Felicity earned a Bachelor of Arts in Economics and International Studies from Washington and Jefferson College and a Juris Doctor from the William and Mary School of Law, where she served as vice president of the Election Law Society and as a member of the Bill of Rights Journal. She is admitted to the Pennsylvania and Virginia bars.



Before joining the Pennsylvania Policy Center, Erica was deputy director of communications at the Pennsylvania Budget and Policy Center and Keystone Research Center. Previously, she’d spent years as a fundraising researcher in various Philadelphia nonprofits such as the University of Pennsylvania Medical Center and The Curtis Institute of Music. She was a copy editor at The Philadelphia Tribune, the oldest, continuously Black-owned newspaper in the U.S., and then ran her own copy editing business, specializing in academic writing and both fiction and nonfiction writing translated from other languages.
From 2013 to 2021, she co-ran the blog Dark Matters about people of color and genre (horror, sci-fi, fantasy, science/tech, etc.) media.
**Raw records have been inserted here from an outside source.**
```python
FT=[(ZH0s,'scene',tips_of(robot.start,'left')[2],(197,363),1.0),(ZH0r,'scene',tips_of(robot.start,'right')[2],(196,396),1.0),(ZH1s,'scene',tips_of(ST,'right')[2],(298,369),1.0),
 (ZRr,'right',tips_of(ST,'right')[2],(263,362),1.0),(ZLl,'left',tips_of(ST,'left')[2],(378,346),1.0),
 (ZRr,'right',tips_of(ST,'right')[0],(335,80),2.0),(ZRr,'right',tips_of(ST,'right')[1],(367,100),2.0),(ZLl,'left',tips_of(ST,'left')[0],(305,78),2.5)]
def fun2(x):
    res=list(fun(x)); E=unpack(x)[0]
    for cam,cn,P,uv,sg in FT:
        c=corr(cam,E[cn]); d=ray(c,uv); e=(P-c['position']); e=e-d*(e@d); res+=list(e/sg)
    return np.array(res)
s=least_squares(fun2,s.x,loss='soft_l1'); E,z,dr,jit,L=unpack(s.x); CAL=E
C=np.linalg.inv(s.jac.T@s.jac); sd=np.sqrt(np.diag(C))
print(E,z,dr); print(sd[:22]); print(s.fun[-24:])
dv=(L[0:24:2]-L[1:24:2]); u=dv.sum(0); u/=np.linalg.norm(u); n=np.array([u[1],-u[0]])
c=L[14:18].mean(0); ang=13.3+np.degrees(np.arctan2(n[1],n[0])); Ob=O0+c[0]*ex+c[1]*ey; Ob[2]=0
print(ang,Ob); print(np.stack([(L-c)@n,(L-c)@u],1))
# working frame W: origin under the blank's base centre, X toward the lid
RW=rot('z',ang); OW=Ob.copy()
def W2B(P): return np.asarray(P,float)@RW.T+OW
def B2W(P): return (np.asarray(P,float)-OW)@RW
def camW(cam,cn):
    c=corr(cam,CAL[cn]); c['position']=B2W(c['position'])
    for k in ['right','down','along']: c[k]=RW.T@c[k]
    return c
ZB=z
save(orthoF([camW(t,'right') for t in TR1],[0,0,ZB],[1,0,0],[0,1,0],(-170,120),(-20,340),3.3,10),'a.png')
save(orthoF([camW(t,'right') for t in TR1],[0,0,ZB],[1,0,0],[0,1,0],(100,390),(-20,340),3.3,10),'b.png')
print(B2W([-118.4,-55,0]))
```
Dark Matters provided historical and current cultural information and was an online advocate for improving POC visibility in genre media and for people seeking information and safety while protesting the rash of police brutality during that time.

Adrienne Standley is the deputy design and digital director for the Pennsylvania Policy Center and a passionate harm reductionist and LGBTQ+ rights activist living in Philadelphia. They’re a policy nerd and community organizer with a fine art degree from Arcadia University and additional experience in small business operations, management, and e-commerce.

Dwayne J. Heisler serves as the campaign director for the Pennsylvania Policy Center, where he leverages more than two decades of experience in political organizing and progressive leadership. With deep expertise in state-level lobbying, legislative strategy, and coalition building, Dwayne has successfully led numerous campaigns focused on advancing key progressive policies in Pennsylvania.

Before joining the Pennsylvania Policy Center as director of policy and research, Laura served as a post-doctoral associate at the Center for Women and Work at Rutgers University, where she conducted state-level research on child care policy, labor market outcomes, and gender equity. Previously, she was a fellow at Voices for Utah Children, where she worked on economic justice initiatives related to family well-being and early childhood education. Laura holds a doctorate in economics from the University of Utah and an undergraduate degree in quantitative economics and econometrics from the University of South Florida. Her work has been published in peer-reviewed journals such as the Journal of Economics, Race, and Policy, and Œconomia.

Castin Stone is a policy analyst with the Pennsylvania Policy Center. Before joining the Center, he worked in Addison County, Vermont, in order to assess housing needs and water quality while working on his degree in environmental studies and geology at Middlebury College. Castin is passionate about geographic data analysis, best practices in data governance, and making opaque statistics into accurate and compelling stories.